This venue has closed.
First, a major affront. Let’s start with that: a ‘bread bag’ for 38RMB. Charging for bread isn’t unheard of in this modern day and age. But if it’s not coming for free, they better be some transformative carbs. The bread at Together is very simply not. It’s shamefully edging on airplane roll. But it’s from there – were you so foolish – that the meal takes off and transports you to a faraway place.
The new restaurant comes from the same partners behind
The Commune Social, Shanghai-based architecture and design firm Neri&Hu and Singaporean boutique hotel and restaurant brand Unlisted Collection.

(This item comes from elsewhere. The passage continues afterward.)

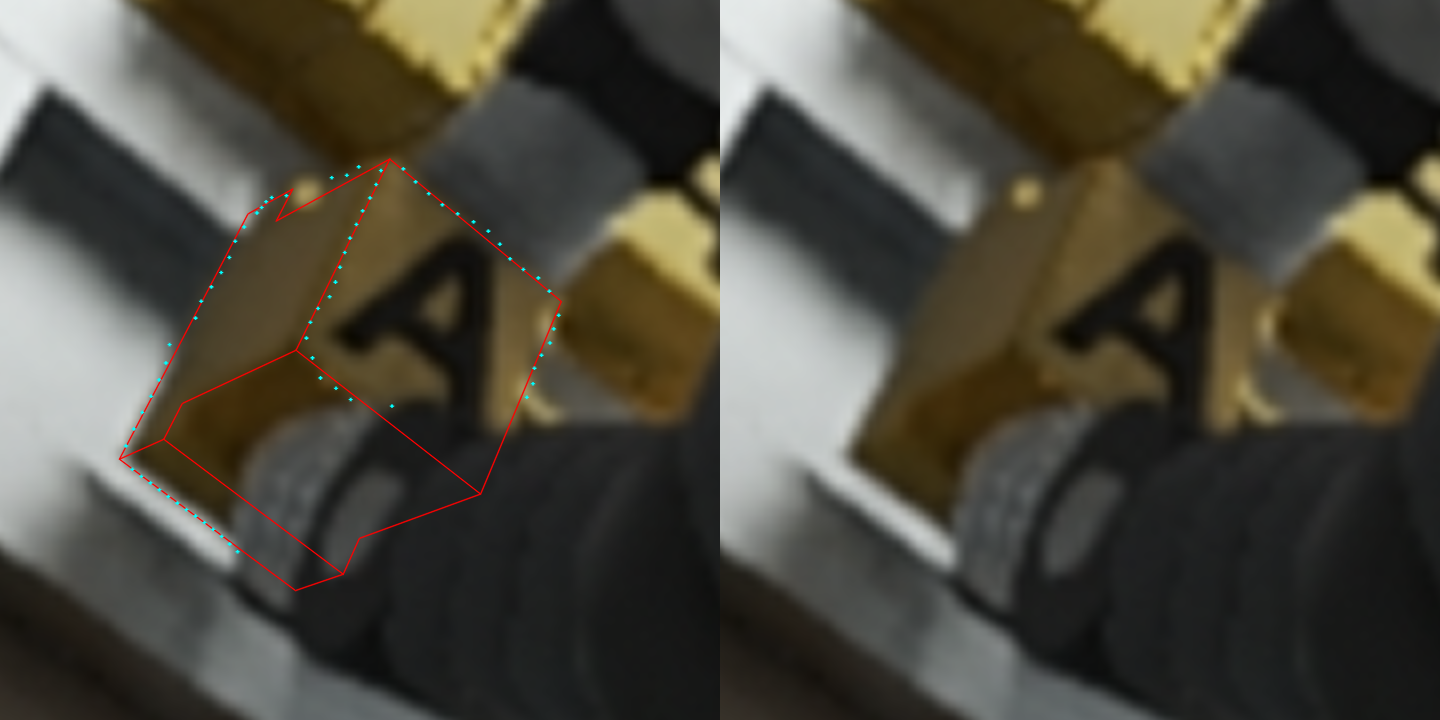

Neri&Hu’s involvement means that the intimate space, tucked just back from the street, is gorgeous – minimalist but with warm and stylish touches like elegant brass lights hanging from the ceiling and red brick walls and flooring.

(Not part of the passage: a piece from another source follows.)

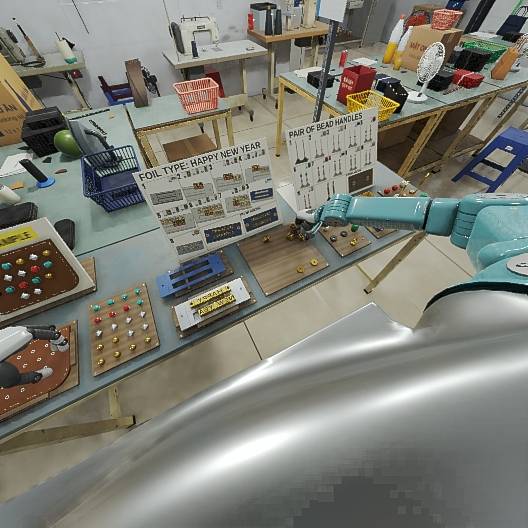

The kitchen and menu concept is led by Bina Yu, who worked under Jean-Georges Vongerichten both in New York and Shanghai, most recently steering the ship at (now-shuttered) modern Korean spot Chi-Q in Three on
the Bund. The party line is that it’s French-Asian cuisine at Together, but in practice, it’s more interesting than
that might sound. Yu seems solidly in her element, dishing out bold flavours in mixed bouquets of sweet, salty, sour and umami.
On one visit, firm but tender octopus tentacles come coated in gochujang – sweet, spicy and tasting a bit like rice cracker snacks from 7-11, in a very good way. A dreamy ume-miso glazed salmon melts in the mouth but not without leaving a bit of tang from salted plum. On another evening, sweet unagi arrives set atop fresh cucumber and smear of truffle. Beef tartare is prodigious and served as one might bone marrow, with an egg yolk drizzled over it tableside. Black garlic and toasted almonds in a side of endives and radicchio balance out the vegetables’ bitter edge. A side of ‘grain rolls’ would make a better bread basket – spicy, nutty little ingots of black rice wrapped in steamed cabbage with a swipe of gochujang and sprinkled in olive oil. You’ll want to pop them down like fun-sized chocolate bars.

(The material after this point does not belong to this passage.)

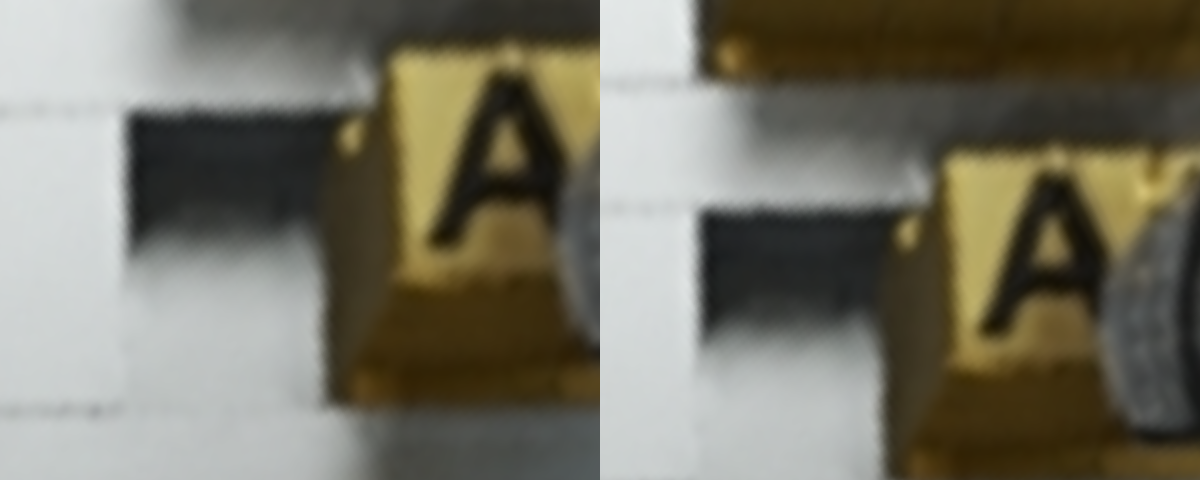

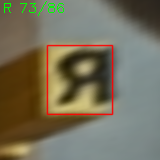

And then there is actual dessert. Kim Melvin, the architect behind The Commune Social’s killer dessert line-up, has created a gorgeous rotating roster of ice cream and rustic, home-style cakes. Basically Banoffee pie in a cup or a cone, the salted caramel ice cream with a torched, caramelised banana is reason enough to come.
Can a five-star review start with an overpriced bread basket? Only when the rest of the evening kills it with inventive, utterly delicious dishes.